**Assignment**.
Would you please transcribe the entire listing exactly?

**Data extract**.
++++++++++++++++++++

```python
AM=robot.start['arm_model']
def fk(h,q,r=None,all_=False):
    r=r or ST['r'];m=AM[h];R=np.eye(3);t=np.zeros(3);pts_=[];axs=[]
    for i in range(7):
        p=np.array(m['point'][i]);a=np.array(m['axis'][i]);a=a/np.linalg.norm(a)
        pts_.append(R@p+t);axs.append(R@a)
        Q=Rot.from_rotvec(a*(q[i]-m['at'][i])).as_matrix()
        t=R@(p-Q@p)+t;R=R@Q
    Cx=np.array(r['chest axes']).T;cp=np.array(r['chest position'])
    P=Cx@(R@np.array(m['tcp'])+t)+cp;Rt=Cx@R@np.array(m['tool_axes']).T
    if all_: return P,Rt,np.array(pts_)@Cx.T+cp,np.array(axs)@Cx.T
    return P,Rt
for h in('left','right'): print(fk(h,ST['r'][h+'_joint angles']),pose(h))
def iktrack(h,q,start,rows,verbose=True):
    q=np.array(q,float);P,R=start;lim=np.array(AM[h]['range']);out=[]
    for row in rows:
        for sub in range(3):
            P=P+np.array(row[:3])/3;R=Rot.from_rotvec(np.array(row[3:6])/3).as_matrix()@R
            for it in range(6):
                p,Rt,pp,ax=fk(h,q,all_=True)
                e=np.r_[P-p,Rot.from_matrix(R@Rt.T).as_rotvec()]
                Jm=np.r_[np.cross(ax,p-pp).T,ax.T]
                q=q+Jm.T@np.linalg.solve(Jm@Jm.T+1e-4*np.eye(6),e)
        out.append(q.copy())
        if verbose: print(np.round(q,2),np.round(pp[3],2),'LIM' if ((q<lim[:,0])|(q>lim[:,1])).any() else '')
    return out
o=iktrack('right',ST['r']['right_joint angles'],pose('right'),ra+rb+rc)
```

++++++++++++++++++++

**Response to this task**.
```python
AM=robot.start['arm_model']
def fk(h,q,r=None,all_=False):
    r=r or ST['r'];m=AM[h];R=np.eye(3);t=np.zeros(3);pts_=[];axs=[]
    for i in range(7):
        p=np.array(m['point'][i]);a=np.array(m['axis'][i]);a=a/np.linalg.norm(a)
        pts_.append(R@p+t);axs.append(R@a)
        Q=Rot.from_rotvec(a*(q[i]-m['at'][i])).as_matrix()
        t=R@(p-Q@p)+t;R=R@Q
    Cx=np.array(r['chest axes']).T;cp=np.array(r['chest position'])
    P=Cx@(R@np.array(m['tcp'])+t)+cp;Rt=Cx@R@np.array(m['tool_axes']).T
    if all_: return P,Rt,np.array(pts_)@Cx.T+cp,np.array(axs)@Cx.T
    return P,Rt
for h in('left','right'): print(fk(h,ST['r'][h+'_joint angles']),pose(h))
def iktrack(h,q,start,rows,verbose=True):
    q=np.array(q,float);P,R=start;lim=np.array(AM[h]['range']);out=[]
    for row in rows:
        for sub in range(3):
            P=P+np.array(row[:3])/3;R=Rot.from_rotvec(np.array(row[3:6])/3).as_matrix()@R
            for it in range(6):
                p,Rt,pp,ax=fk(h,q,all_=True)
                e=np.r_[P-p,Rot.from_matrix(R@Rt.T).as_rotvec()]
                Jm=np.r_[np.cross(ax,p-pp).T,ax.T]
                q=q+Jm.T@np.linalg.solve(Jm@Jm.T+1e-4*np.eye(6),e)
        out.append(q.copy())
        if verbose: print(np.round(q,2),np.round(pp[3],2),'LIM' if ((q<lim[:,0])|(q>lim[:,1])).any() else '')
    return out
o=iktrack('right',ST['r']['right_joint angles'],pose('right'),ra+rb+rc)
```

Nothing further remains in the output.